サンフランシスコの蘭

知人のKさんのお父様が母の霊前に手向けてください、と庭の黄色い美しい花を切り束ねて差し出した。

お父様はかなりのご高齢のはずなのだが、そうは見えず矍鑠とされていてゴルフに出かけたり飲み会に行ったり、何よりも広大な素晴らしい庭の無数の草花を奥様といっしょに日々手入されている。お宅にお邪魔してリビングから庭を眺めるといつも四季の草花が美しく、赤い花が終わると、白い花が、白い花が終わると黄色い花が、と四季をキャンパスのように描くその庭づくりにはいつも小さな感動を覚え、このお宅にお邪魔するようになっていくつも知らなかった花の名前を覚えた。

「この黄色い花は、カリフォルニア・シンビジュームといって蘭の一種なのですが、実は40年前に私がサンフランシスコの空港で試験管の中に入っていた小さな芽がお土産に売られていて、それを何げなく買ってきたものです。軒先に最初の20年はまったく成長せずにほったらかしにしておいたのですが、ある日突然眠りから覚めたように成長しはじめ、それからまた20年、こつこつ手入れをし続け、やがて鉢が割れるほど大きく育って美しい花をつけ、株分けをするほどになったのです。

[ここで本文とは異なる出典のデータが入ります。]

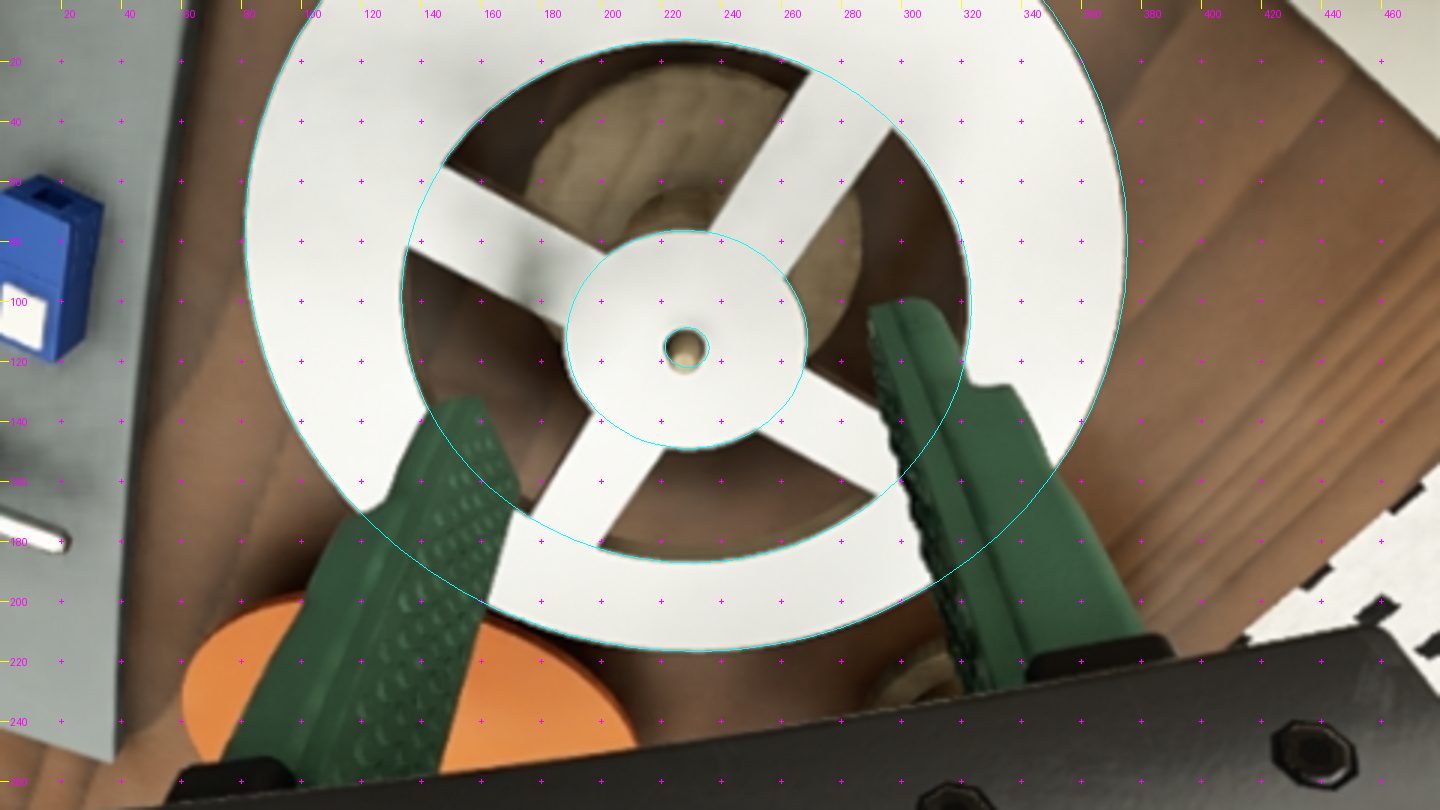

小指ほどの芽が今こんなになるとは、とお父様は玄関先にたくさん並ぶ黄色い花の鉢を見つめて笑った。

 

約40年前、大学生の私もサンフランシスコの空港に降り立った。

パン・アメリカン航空という、当時アメリカ合衆国のフラッグシップを誇る航空会社のジャンボジェットに乗った初めての海外旅行だった。

イーグルスの「ホテル・カリフォリニア」がまだリアルタイムにヒットチャートをにぎわしていた時代、学生時代の夏休み友人たちとアメリカをひと夏、旅行した。

 まずツアーの参加者はサンフランシスコに飛んだ。そして全米の長距離バス路線グレイハウンドの一ヶ月有効のフリーパスを支給され、30日後にロスアンゼルスの指定されたホテルに集合せよ、その間はすべて自分の経費で好きなところで好きなことをしてホテルでも野宿でもして放浪しろという、今考えるとなんとも乱暴で安易な企画の学生ツアーだった。

 到着した日から2泊はサンフランシスコ市内の安ホテルが用意され、オリエンテーションや出発式のようなものがあった。我々はその後、最初の一週間をサンフランシスコ郊外のバークレーにある大学、UCバークレーのドミトリーに宿泊した。大学が夏休みになる時期は、世界から旅行で訪れる学生たちに一泊8ドルの安さでドミトリーを開放するという制度が当時あったのだ。

 この大学のキャンパスは、’67年の映画「卒業」で学生役だったキャンディス・バーゲンが、恋人のダスティ・ホフマンに母と自分に二股をかけられ、学校に戻って傷心を抱いて歩く場面に使われた。サイモン&ガーファンクルの「スカボロフェア」の歌にのせた俯瞰映像のその広いキャンパスで、我々はつかのまの留学生気分を味わった。

その後はソルトレイクシティデンバーエル・パソへと周った。グレイハウンドのパスでメキシコにも周遊できることを知り、みんなと別れ独りでメキシコに入りチワワという、チワワ犬の原産地でもある町から銅の谷という深い渓谷を列車で越えて北上し、ティファナからサンディエゴに上りロスに戻り、そしてみんなと合流し、カリフォリニアのカーメルという美しい海辺の町のコテージで夏の終わりを思い思いに過ごした。

 ひょっとしたら私はその時にこの蘭の試験管を持ったKさんのお父さんとサンフランシスコの空港ですれ違っていたかもしれない、そんな妄想がふと浮かんだ。

学生時代の私の初の長い旅を心配しながら送り出してくれた母。帰ってきた時、旅の話をうれしそうに聞いてくれた母の顔。

そんな母はいつも私の味方だったし、私の一番の理解者だったかもしれない。

40年間、私は母に何をしてあげられたのだろうか?

黄色い蘭を祭壇に飾りながら、そんなことを考えた。